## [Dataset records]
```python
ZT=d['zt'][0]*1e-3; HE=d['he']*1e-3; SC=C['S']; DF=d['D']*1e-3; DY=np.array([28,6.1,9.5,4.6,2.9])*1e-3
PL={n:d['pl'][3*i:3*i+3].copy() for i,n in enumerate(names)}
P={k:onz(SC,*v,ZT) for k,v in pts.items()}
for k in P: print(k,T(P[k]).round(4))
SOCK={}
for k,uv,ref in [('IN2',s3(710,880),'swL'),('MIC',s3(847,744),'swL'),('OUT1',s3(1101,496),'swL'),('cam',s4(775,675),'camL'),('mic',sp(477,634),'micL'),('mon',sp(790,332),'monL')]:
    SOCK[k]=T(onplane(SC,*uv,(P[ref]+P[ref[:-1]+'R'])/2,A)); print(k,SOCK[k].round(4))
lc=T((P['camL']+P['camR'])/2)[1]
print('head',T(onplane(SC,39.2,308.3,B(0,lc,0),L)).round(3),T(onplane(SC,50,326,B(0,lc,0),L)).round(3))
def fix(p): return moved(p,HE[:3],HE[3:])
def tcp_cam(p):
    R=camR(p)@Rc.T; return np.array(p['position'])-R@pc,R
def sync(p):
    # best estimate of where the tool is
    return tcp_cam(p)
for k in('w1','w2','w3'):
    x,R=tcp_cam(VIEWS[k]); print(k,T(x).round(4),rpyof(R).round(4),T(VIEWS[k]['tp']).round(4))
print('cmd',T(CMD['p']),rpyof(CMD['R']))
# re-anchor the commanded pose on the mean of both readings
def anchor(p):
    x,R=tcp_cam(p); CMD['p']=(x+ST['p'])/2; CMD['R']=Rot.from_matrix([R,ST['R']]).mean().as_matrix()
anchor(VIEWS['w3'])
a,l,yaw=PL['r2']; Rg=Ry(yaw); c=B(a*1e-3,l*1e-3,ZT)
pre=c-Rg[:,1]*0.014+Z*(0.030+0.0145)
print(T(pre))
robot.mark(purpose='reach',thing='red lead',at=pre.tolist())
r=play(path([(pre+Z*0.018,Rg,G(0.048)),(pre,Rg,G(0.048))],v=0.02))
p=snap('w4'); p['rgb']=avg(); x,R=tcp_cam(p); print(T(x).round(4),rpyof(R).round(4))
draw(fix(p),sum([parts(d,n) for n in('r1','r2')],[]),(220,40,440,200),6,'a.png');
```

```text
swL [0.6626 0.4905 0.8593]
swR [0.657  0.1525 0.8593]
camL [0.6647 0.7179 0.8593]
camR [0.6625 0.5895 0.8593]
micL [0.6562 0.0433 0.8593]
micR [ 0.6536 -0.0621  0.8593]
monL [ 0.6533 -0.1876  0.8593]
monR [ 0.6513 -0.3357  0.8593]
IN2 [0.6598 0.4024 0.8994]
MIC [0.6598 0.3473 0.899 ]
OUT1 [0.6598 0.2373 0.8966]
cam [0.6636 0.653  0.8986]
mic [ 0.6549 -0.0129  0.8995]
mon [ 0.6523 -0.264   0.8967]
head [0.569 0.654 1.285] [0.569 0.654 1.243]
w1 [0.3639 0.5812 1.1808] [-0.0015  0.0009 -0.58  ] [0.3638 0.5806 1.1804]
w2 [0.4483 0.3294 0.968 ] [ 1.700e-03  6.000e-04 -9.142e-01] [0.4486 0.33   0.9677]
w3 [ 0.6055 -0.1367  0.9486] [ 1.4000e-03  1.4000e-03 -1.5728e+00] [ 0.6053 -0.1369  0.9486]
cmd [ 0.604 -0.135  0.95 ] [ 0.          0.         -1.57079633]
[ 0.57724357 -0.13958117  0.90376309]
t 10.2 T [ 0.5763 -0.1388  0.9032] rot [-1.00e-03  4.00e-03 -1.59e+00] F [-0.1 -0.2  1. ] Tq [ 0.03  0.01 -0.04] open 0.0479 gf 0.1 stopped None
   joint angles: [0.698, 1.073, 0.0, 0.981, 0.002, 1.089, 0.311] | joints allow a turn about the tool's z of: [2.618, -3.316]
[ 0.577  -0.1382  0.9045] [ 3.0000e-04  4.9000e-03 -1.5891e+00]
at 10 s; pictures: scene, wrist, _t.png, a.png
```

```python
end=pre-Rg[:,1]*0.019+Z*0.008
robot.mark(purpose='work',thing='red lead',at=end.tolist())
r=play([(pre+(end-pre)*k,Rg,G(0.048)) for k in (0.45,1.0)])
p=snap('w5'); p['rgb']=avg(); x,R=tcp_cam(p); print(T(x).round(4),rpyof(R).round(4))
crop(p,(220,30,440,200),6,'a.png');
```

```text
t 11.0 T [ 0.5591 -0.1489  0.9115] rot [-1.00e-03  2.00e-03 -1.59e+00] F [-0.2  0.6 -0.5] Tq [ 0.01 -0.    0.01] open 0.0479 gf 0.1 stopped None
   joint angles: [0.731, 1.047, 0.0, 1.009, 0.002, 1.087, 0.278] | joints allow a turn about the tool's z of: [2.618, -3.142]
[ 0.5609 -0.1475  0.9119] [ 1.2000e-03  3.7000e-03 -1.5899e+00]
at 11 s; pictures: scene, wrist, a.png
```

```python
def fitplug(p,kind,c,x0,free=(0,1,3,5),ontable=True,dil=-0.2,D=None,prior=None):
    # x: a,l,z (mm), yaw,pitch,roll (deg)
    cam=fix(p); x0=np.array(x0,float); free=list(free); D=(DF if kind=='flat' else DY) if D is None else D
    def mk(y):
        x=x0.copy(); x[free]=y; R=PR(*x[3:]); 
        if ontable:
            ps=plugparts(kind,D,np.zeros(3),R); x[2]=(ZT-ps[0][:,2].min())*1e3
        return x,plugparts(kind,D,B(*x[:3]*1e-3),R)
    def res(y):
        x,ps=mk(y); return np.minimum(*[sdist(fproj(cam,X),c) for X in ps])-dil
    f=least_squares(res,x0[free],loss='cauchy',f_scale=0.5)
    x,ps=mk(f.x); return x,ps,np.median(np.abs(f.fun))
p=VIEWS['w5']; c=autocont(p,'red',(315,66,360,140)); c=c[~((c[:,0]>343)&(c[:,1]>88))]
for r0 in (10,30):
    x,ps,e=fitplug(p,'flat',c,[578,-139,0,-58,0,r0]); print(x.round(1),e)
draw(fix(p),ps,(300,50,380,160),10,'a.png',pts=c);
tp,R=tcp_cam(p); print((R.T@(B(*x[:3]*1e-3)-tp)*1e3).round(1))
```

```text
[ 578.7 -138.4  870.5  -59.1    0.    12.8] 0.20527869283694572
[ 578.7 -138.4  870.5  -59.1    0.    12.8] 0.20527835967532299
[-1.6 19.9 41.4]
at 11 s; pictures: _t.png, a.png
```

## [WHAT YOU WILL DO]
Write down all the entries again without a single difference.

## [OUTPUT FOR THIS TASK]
```python
ZT=d['zt'][0]*1e-3; HE=d['he']*1e-3; SC=C['S']; DF=d['D']*1e-3; DY=np.array([28,6.1,9.5,4.6,2.9])*1e-3
PL={n:d['pl'][3*i:3*i+3].copy() for i,n in enumerate(names)}
P={k:onz(SC,*v,ZT) for k,v in pts.items()}
for k in P: print(k,T(P[k]).round(4))
SOCK={}
for k,uv,ref in [('IN2',s3(710,880),'swL'),('MIC',s3(847,744),'swL'),('OUT1',s3(1101,496),'swL'),('cam',s4(775,675),'camL'),('mic',sp(477,634),'micL'),('mon',sp(790,332),'monL')]:
    SOCK[k]=T(onplane(SC,*uv,(P[ref]+P[ref[:-1]+'R'])/2,A)); print(k,SOCK[k].round(4))
lc=T((P['camL']+P['camR'])/2)[1]
print('head',T(onplane(SC,39.2,308.3,B(0,lc,0),L)).round(3),T(onplane(SC,50,326,B(0,lc,0),L)).round(3))
def fix(p): return moved(p,HE[:3],HE[3:])
def tcp_cam(p):
    R=camR(p)@Rc.T; return np.array(p['position'])-R@pc,R
def sync(p):
    # best estimate of where the tool is
    return tcp_cam(p)
for k in('w1','w2','w3'):
    x,R=tcp_cam(VIEWS[k]); print(k,T(x).round(4),rpyof(R).round(4),T(VIEWS[k]['tp']).round(4))
print('cmd',T(CMD['p']),rpyof(CMD['R']))
# re-anchor the commanded pose on the mean of both readings
def anchor(p):
    x,R=tcp_cam(p); CMD['p']=(x+ST['p'])/2; CMD['R']=Rot.from_matrix([R,ST['R']]).mean().as_matrix()
anchor(VIEWS['w3'])
a,l,yaw=PL['r2']; Rg=Ry(yaw); c=B(a*1e-3,l*1e-3,ZT)
pre=c-Rg[:,1]*0.014+Z*(0.030+0.0145)
print(T(pre))
robot.mark(purpose='reach',thing='red lead',at=pre.tolist())
r=play(path([(pre+Z*0.018,Rg,G(0.048)),(pre,Rg,G(0.048))],v=0.02))
p=snap('w4'); p['rgb']=avg(); x,R=tcp_cam(p); print(T(x).round(4),rpyof(R).round(4))
draw(fix(p),sum([parts(d,n) for n in('r1','r2')],[]),(220,40,440,200),6,'a.png');
```

```text
swL [0.6626 0.4905 0.8593]
swR [0.657  0.1525 0.8593]
camL [0.6647 0.7179 0.8593]
camR [0.6625 0.5895 0.8593]
micL [0.6562 0.0433 0.8593]
micR [ 0.6536 -0.0621  0.8593]
monL [ 0.6533 -0.1876  0.8593]
monR [ 0.6513 -0.3357  0.8593]
IN2 [0.6598 0.4024 0.8994]
MIC [0.6598 0.3473 0.899 ]
OUT1 [0.6598 0.2373 0.8966]
cam [0.6636 0.653  0.8986]
mic [ 0.6549 -0.0129  0.8995]
mon [ 0.6523 -0.264   0.8967]
head [0.569 0.654 1.285] [0.569 0.654 1.243]
w1 [0.3639 0.5812 1.1808] [-0.0015  0.0009 -0.58  ] [0.3638 0.5806 1.1804]
w2 [0.4483 0.3294 0.968 ] [ 1.700e-03  6.000e-04 -9.142e-01] [0.4486 0.33   0.9677]
w3 [ 0.6055 -0.1367  0.9486] [ 1.4000e-03  1.4000e-03 -1.5728e+00] [ 0.6053 -0.1369  0.9486]
cmd [ 0.604 -0.135  0.95 ] [ 0.          0.         -1.57079633]
[ 0.57724357 -0.13958117  0.90376309]
t 10.2 T [ 0.5763 -0.1388  0.9032] rot [-1.00e-03  4.00e-03 -1.59e+00] F [-0.1 -0.2  1. ] Tq [ 0.03  0.01 -0.04] open 0.0479 gf 0.1 stopped None
   joint angles: [0.698, 1.073, 0.0, 0.981, 0.002, 1.089, 0.311] | joints allow a turn about the tool's z of: [2.618, -3.316]
[ 0.577  -0.1382  0.9045] [ 3.0000e-04  4.9000e-03 -1.5891e+00]
at 10 s; pictures: scene, wrist, _t.png, a.png
```

```python
end=pre-Rg[:,1]*0.019+Z*0.008
robot.mark(purpose='work',thing='red lead',at=end.tolist())
r=play([(pre+(end-pre)*k,Rg,G(0.048)) for k in (0.45,1.0)])
p=snap('w5'); p['rgb']=avg(); x,R=tcp_cam(p); print(T(x).round(4),rpyof(R).round(4))
crop(p,(220,30,440,200),6,'a.png');
```

```text
t 11.0 T [ 0.5591 -0.1489  0.9115] rot [-1.00e-03  2.00e-03 -1.59e+00] F [-0.2  0.6 -0.5] Tq [ 0.01 -0.    0.01] open 0.0479 gf 0.1 stopped None
   joint angles: [0.731, 1.047, 0.0, 1.009, 0.002, 1.087, 0.278] | joints allow a turn about the tool's z of: [2.618, -3.142]
[ 0.5609 -0.1475  0.9119] [ 1.2000e-03  3.7000e-03 -1.5899e+00]
at 11 s; pictures: scene, wrist, a.png
```

```python
def fitplug(p,kind,c,x0,free=(0,1,3,5),ontable=True,dil=-0.2,D=None,prior=None):
    # x: a,l,z (mm), yaw,pitch,roll (deg)
    cam=fix(p); x0=np.array(x0,float); free=list(free); D=(DF if kind=='flat' else DY) if D is None else D
    def mk(y):
        x=x0.copy(); x[free]=y; R=PR(*x[3:]); 
        if ontable:
            ps=plugparts(kind,D,np.zeros(3),R); x[2]=(ZT-ps[0][:,2].min())*1e3
        return x,plugparts(kind,D,B(*x[:3]*1e-3),R)
    def res(y):
        x,ps=mk(y); return np.minimum(*[sdist(fproj(cam,X),c) for X in ps])-dil
    f=least_squares(res,x0[free],loss='cauchy',f_scale=0.5)
    x,ps=mk(f.x); return x,ps,np.median(np.abs(f.fun))
p=VIEWS['w5']; c=autocont(p,'red',(315,66,360,140)); c=c[~((c[:,0]>343)&(c[:,1]>88))]
for r0 in (10,30):
    x,ps,e=fitplug(p,'flat',c,[578,-139,0,-58,0,r0]); print(x.round(1),e)
draw(fix(p),ps,(300,50,380,160),10,'a.png',pts=c);
tp,R=tcp_cam(p); print((R.T@(B(*x[:3]*1e-3)-tp)*1e3).round(1))
```

```text
[ 578.7 -138.4  870.5  -59.1    0.    12.8] 0.20527869283694572
[ 578.7 -138.4  870.5  -59.1    0.    12.8] 0.20527835967532299
[-1.6 19.9 41.4]
at 11 s; pictures: _t.png, a.png
```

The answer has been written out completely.